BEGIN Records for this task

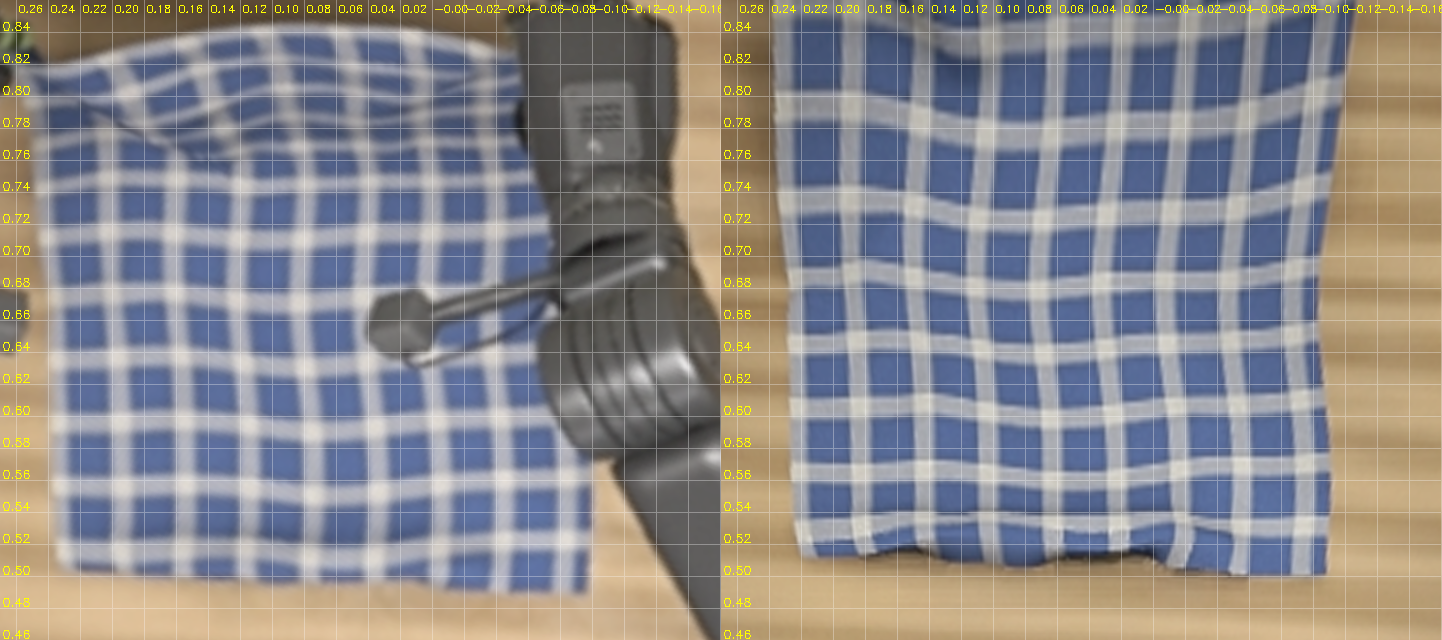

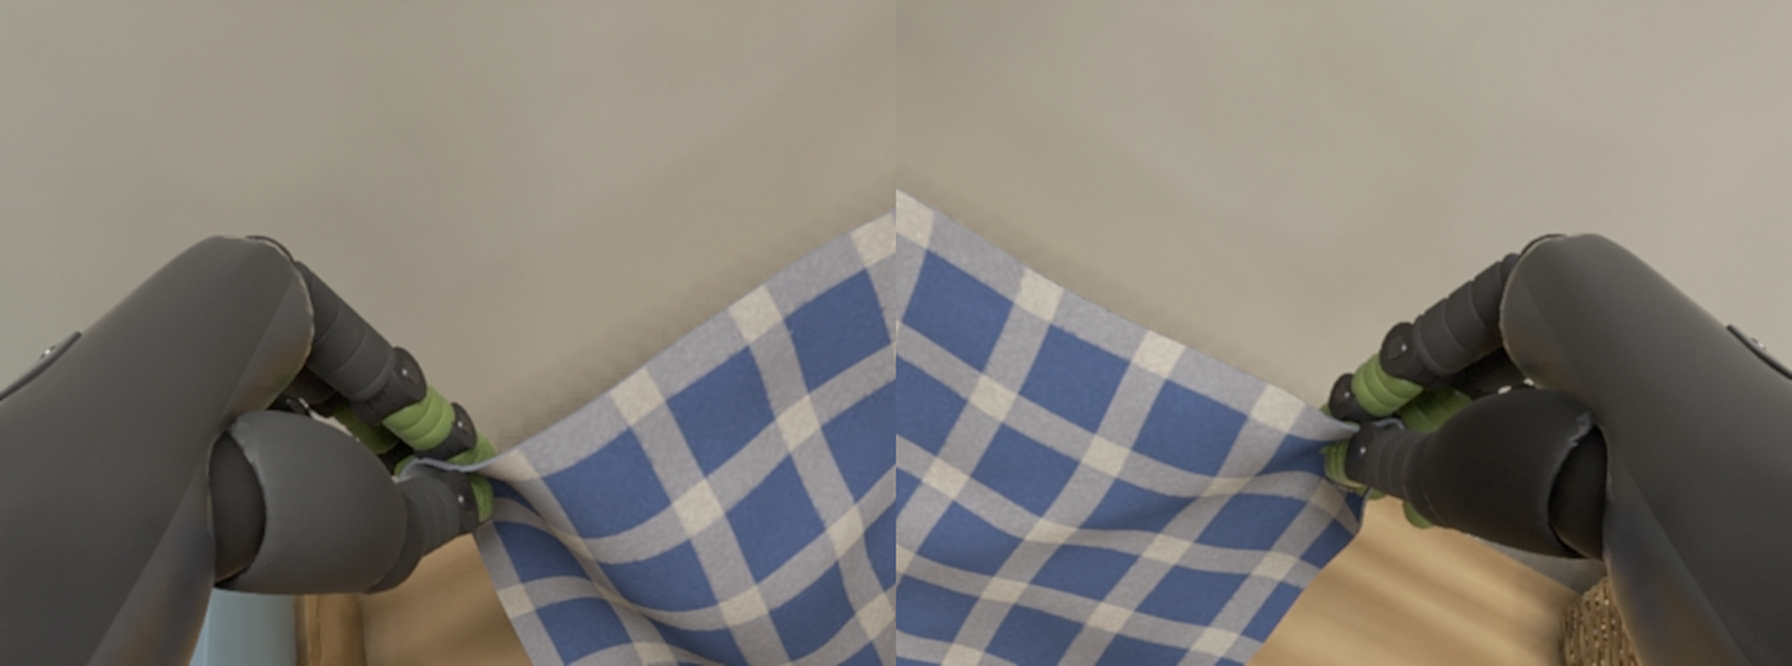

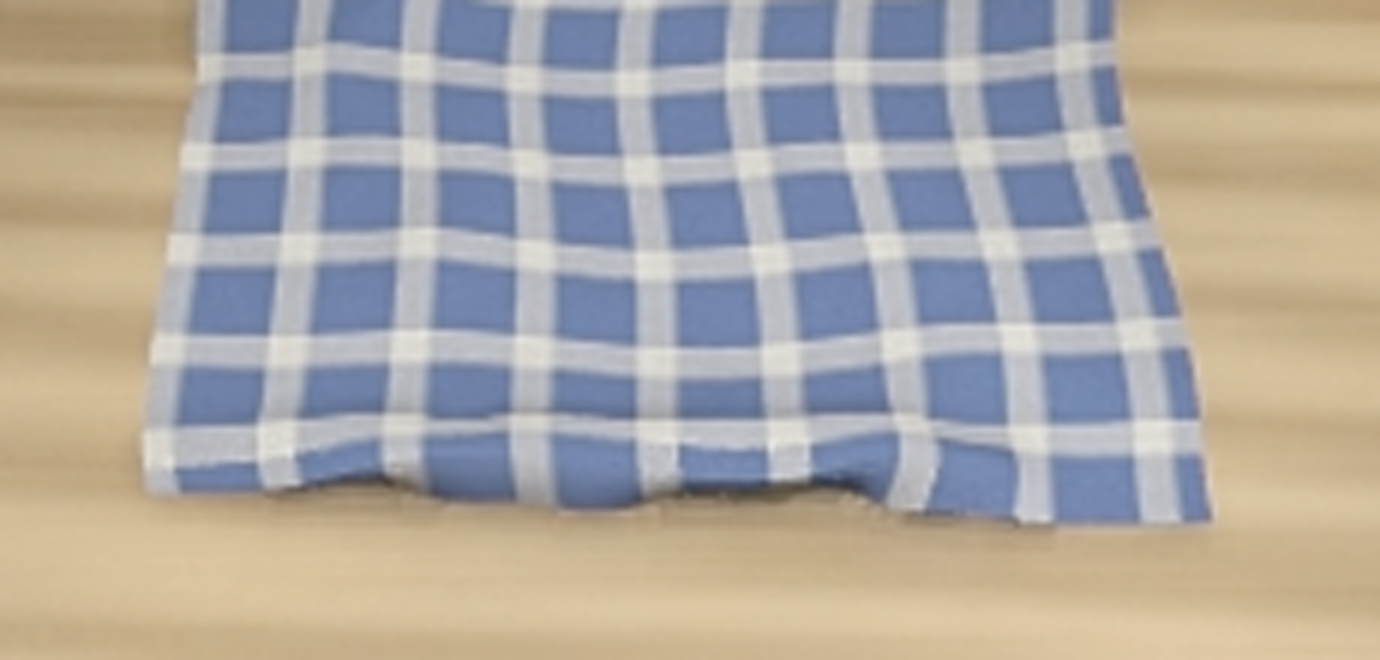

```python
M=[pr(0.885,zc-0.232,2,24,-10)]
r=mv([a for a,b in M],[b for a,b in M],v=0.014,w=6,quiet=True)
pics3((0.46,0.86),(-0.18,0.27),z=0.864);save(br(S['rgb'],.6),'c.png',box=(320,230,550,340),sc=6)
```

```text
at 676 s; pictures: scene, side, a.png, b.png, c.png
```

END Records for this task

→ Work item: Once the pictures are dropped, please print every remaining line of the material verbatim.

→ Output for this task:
```python
M=[pr(0.885,zc-0.232,2,24,-10)]
r=mv([a for a,b in M],[b for a,b in M],v=0.014,w=6,quiet=True)
pics3((0.46,0.86),(-0.18,0.27),z=0.864);save(br(S['rgb'],.6),'c.png',box=(320,230,550,340),sc=6)
```

```text
at 676 s; pictures: scene, side, a.png, b.png, c.png
```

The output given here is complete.